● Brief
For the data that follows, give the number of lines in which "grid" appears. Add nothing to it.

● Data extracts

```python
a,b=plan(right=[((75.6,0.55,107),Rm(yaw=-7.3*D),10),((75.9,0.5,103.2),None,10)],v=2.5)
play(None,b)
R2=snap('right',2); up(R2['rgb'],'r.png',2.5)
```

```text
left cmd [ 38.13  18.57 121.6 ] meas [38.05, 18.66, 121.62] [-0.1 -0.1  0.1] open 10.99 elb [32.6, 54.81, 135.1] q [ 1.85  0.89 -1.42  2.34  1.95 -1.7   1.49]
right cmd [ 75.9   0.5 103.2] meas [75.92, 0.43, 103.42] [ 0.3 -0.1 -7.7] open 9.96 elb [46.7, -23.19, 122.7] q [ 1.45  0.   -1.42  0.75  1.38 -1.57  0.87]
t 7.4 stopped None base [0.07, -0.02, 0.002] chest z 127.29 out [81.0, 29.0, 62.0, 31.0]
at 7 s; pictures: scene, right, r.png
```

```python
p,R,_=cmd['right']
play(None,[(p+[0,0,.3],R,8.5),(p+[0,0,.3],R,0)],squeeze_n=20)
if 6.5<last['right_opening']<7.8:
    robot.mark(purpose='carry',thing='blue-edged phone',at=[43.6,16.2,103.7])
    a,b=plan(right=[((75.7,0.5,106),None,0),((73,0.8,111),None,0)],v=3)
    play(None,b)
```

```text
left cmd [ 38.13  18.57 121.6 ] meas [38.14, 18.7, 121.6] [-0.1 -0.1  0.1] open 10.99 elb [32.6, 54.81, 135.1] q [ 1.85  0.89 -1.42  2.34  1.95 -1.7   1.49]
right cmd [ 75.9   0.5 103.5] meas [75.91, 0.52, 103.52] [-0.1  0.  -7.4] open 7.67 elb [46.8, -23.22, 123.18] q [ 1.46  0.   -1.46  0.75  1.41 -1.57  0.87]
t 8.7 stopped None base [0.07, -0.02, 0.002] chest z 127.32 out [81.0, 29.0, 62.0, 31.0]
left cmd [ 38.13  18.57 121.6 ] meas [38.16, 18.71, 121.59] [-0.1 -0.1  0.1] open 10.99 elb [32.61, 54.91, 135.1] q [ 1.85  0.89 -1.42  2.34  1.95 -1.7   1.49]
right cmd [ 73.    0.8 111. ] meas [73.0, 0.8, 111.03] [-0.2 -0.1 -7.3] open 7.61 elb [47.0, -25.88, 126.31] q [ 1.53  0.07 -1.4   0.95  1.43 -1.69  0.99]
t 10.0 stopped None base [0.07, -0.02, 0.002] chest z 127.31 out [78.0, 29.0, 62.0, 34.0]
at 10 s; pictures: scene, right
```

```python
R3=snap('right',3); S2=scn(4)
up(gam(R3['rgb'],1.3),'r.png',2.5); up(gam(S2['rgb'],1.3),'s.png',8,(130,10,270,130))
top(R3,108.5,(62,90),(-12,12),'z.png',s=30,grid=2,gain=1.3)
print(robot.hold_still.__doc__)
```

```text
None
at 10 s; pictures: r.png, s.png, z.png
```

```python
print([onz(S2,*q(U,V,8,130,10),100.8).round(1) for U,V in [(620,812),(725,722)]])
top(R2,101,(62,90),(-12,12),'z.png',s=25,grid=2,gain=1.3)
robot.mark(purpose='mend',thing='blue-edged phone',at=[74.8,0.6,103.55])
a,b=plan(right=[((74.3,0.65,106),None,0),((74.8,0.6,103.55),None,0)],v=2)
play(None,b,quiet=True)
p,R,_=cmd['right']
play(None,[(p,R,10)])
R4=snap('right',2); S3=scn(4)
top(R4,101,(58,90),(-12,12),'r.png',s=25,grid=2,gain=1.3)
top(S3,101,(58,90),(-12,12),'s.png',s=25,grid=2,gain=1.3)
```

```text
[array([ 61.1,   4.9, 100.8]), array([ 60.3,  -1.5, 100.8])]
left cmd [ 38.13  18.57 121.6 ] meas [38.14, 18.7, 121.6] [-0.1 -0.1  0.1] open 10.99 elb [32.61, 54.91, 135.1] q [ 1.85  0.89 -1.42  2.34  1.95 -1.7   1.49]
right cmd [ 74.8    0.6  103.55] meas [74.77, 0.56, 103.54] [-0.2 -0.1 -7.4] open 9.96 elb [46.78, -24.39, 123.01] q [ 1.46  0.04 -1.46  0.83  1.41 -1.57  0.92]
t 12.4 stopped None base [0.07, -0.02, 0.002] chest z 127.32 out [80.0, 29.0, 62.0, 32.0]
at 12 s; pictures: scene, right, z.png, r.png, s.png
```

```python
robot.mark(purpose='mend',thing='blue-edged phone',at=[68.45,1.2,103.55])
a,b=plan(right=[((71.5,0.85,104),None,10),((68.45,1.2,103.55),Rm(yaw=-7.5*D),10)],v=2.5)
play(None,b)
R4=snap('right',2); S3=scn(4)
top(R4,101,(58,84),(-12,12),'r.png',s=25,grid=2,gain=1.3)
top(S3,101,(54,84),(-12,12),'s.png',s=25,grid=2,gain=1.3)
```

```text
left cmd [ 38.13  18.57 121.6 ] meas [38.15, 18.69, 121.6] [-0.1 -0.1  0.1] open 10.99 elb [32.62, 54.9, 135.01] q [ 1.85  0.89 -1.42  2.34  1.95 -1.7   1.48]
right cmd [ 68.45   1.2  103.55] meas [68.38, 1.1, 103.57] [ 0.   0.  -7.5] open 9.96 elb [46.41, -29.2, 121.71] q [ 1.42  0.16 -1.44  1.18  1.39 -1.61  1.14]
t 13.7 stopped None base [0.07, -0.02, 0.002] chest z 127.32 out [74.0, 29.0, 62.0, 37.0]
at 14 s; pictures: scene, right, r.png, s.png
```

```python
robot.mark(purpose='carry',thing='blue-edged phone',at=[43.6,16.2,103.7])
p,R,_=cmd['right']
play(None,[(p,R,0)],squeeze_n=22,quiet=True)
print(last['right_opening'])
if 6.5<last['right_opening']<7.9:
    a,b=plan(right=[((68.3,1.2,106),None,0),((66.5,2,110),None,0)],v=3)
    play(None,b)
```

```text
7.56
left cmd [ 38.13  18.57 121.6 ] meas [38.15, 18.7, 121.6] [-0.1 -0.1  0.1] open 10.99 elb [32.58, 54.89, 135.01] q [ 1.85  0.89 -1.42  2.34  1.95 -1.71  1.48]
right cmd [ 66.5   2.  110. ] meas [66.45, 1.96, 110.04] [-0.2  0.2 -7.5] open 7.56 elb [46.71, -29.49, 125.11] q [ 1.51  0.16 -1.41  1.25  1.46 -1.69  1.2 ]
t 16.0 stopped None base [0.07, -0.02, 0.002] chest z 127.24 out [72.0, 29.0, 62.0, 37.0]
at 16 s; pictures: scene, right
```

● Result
6